Após a expulsão dos mouros do território espanhol invadido a Sagrada Relíquia da Cruz continuou saindo em procissão do Santuário até o ‘banho’, fora dos muros da cidade.
Este singular ‘banho’ consiste em que uma parte do relicário da Cruz é submergido nas águas limpas e claras da fonte e que banharão, ou regarão, as férteis terras.
O Templete onde está a fonte das águas que vão ser abençoadas
A Solene Procissão do Banho
A procissão sai da Paróquia do Salvador em direção ao chamado Templete [Templinho], levando o augusto relicário com a cruz de Cristo em esplêndido andor de prata.
Simbolicamente desfilam confrarias de “Mouros” e Cristãos, precedendo o carro procissional da Cruz.
Quando este carro chega ao alto da encosta, onde se divisa o Templete, realiza-se a vistosa ré-encenação do Parlamento entre o sultão mouro Ceyt Abuceyt, e o rei São Fernando III o Santo, acontecido em 1231.
Diálogo entre o rei santo e o sultão
O Parlamento ou conversa prévia ao combate era frequente na Idade Média e visava um entendimento que evitasse a luta e o derramamento de sangue.

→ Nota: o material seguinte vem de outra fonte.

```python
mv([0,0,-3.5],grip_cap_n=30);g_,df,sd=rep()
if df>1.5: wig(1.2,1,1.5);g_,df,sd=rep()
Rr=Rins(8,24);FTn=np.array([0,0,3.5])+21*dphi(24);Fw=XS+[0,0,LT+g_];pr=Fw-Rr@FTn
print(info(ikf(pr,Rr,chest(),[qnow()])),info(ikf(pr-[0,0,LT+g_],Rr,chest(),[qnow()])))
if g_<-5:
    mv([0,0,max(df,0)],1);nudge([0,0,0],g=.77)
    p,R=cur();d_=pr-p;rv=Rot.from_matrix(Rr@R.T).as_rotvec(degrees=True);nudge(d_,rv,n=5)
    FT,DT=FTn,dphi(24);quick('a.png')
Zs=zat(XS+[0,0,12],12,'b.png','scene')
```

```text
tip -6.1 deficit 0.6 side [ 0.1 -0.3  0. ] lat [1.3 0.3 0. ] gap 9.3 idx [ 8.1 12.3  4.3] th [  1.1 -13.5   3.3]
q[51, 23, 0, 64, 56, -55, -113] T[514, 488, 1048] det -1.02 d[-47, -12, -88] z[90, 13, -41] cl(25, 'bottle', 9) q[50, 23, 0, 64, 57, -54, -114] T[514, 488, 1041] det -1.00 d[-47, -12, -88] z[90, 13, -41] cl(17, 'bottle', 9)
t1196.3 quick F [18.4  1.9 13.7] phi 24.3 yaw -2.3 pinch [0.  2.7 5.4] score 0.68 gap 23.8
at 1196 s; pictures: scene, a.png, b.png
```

O diálogo entre os dois monarcas, na sua versão atual foi escrito por José Ortega Martínez, membro da Confraria da Vera Cruz de Caravaca, em 1883. (ver embaixo o vídeo)
Como conta a história, a reconciliação foi impossível e os dois líderes, o santo e o maometano, empurraram suas tropas para a batalha.

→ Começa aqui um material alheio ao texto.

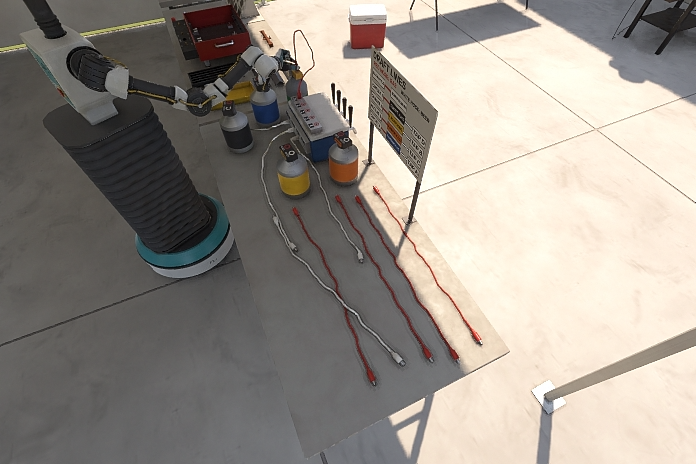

Desde o alto da encosta, uma grande Cruz preside o magnifico campo de batalha, e espera que se dirima a luta, a fim de descer majestosa para seu ‘banho’ nas águas do Templete.

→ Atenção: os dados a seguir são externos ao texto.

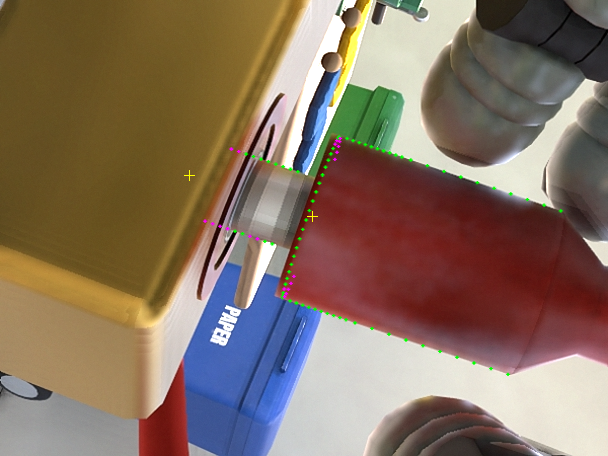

Trata-se de uma das cenas históricas das mais sugestivas: os reis preparados, rodeados por suas respectivas hostes com espadas, cutelos, estandartes e bandeiras, enquanto a Cruz preside a discussão.
A encenação é vivida com intensidade e os espectadores, atentos ao discorrer das estrofes, participam com aplausos de repulsa e aprovação.
O sacerdote imerge a Cruz na fonte e abençoa as águas
O posterior simulacro de combate, lembrança da batalha verdadeira acontecida outrora, dá lugar a uma luta desgarrada, insultos recíprocos, o triunfo da Cruz, sons de clarins, gritos, confrontos, ruídos de espadas, disparos e cheiro de pólvora dos trabucos, símbolos dos dois exércitos com cujas vozes as pessoas se animam.
A Bênção das Águas
Após o Parlamento e a batalha, realiza-se o Banho da Cruz e a Bênção das Águas.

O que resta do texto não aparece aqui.